HEALTH NET, INC. 401(k) SAVINGS PLAN
(As Amended and Restated effective January 1, 2008)
WHEREAS, Health Net, Inc. (the “Company”) heretofore has adopted and maintains the Health Net, Inc. 401(k) Savings Plan (the “Plan”) for the benefit of its eligible employees of the Company and certain of its affiliates;
WHEREAS, the Company desires to clarify its decision that the Company Stock Fund shall be an available investment vehicle in which participants may invest their accounts in addition to the core investment funds selected by the Committee from time to time; and
WHEREAS, it is necessary to clarify the availability of the mutual fund window as an additional investment option.

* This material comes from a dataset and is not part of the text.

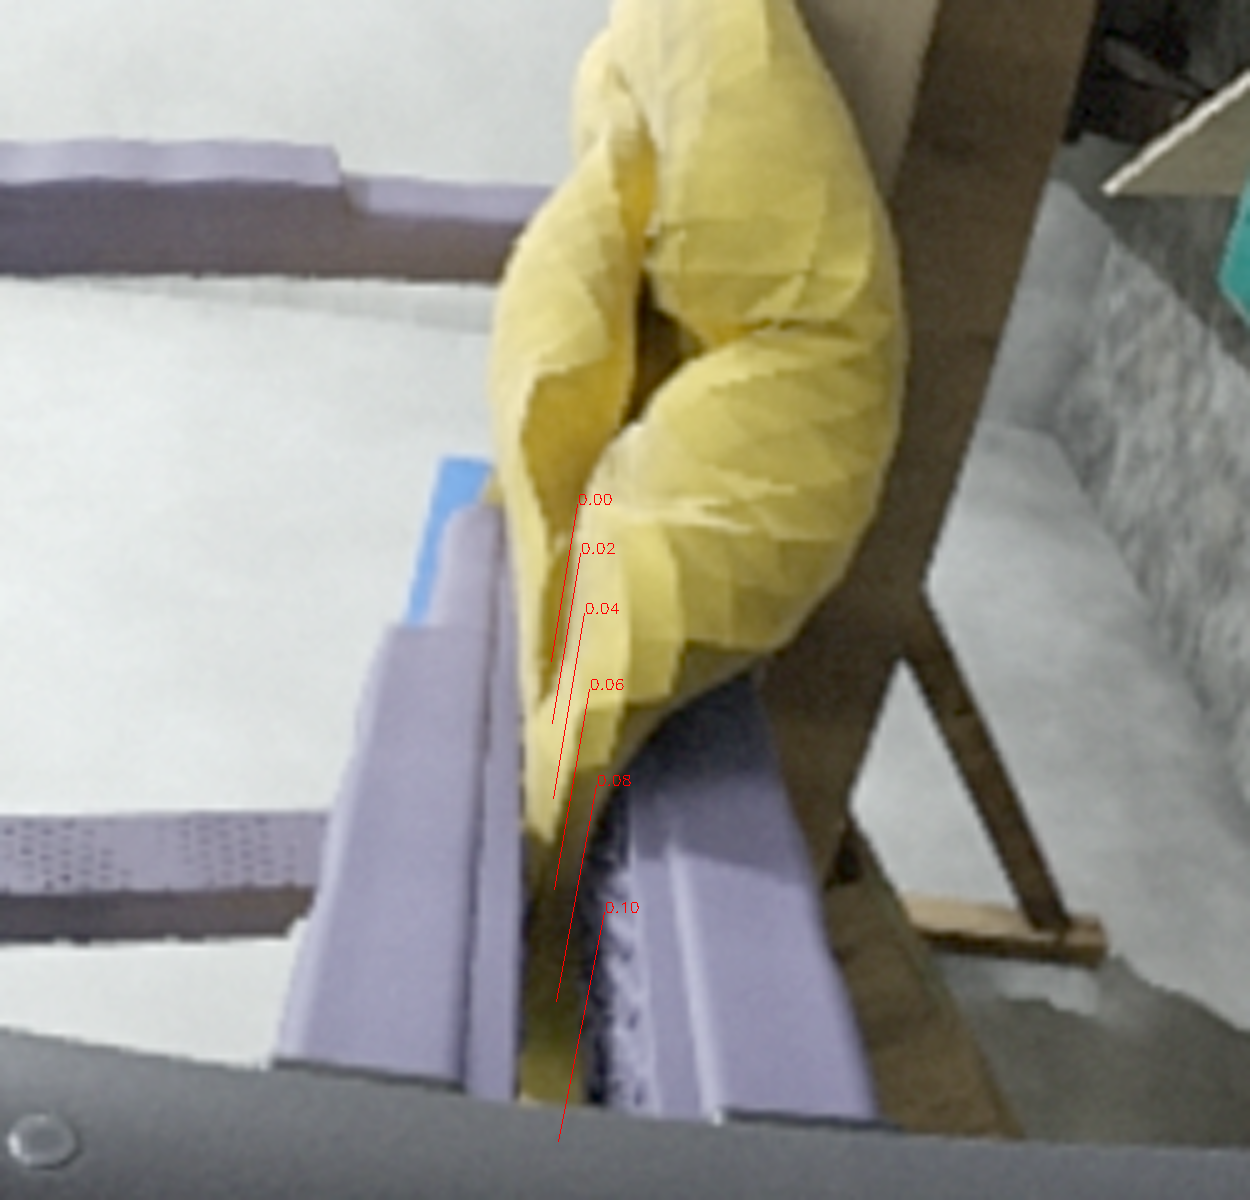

NOW, THEREFORE, pursuant to the power of amendment contained in Section 15.1 of the Plan, the Plan is hereby amended, effective as of July 19, 2012:
1.Section 2(9) of the Plan is hereby amended in its entirety to read as follows:
Company Stock. Common Stock of Health Net, Inc.
2.Section 2(10) of the Plan is hereby amended in its entirety to read as follows:
Company Stock Fund. The investment option established by the Company and maintained by the Trustee in accordance with Section 6.2(c).
3.Section 5.3 of the Plan is hereby amended in its entirety to read as follows:
Section 5.3    Special Accounting Rules for Rollover Contributions. An Employee’s Rollover Contribution shall be credited to such Employee’s Rollover Account as of the date on which such contribution is received by the Trustee. If such contribution is made by an Employee prior to his or her becoming a Participant, then, until such time as the Employee becomes a Participant, he or she shall be deemed to be a Participant for all purposes of the Plan except for the purposes of electing Salary Deferral Contributions and sharing in allocations of Profit Sharing Contributions, Matching Contributions or any other Employer contributions pursuant to Article 4. Upon making a Rollover Contribution to the Plan, an Employee shall make an investment election for his Rollover Account as described in Article 7. The “annual additions” to a Participant’s accounts, as defined in Section 7.5, shall not include any Rollover Contribution made to the Plan pursuant to this Article.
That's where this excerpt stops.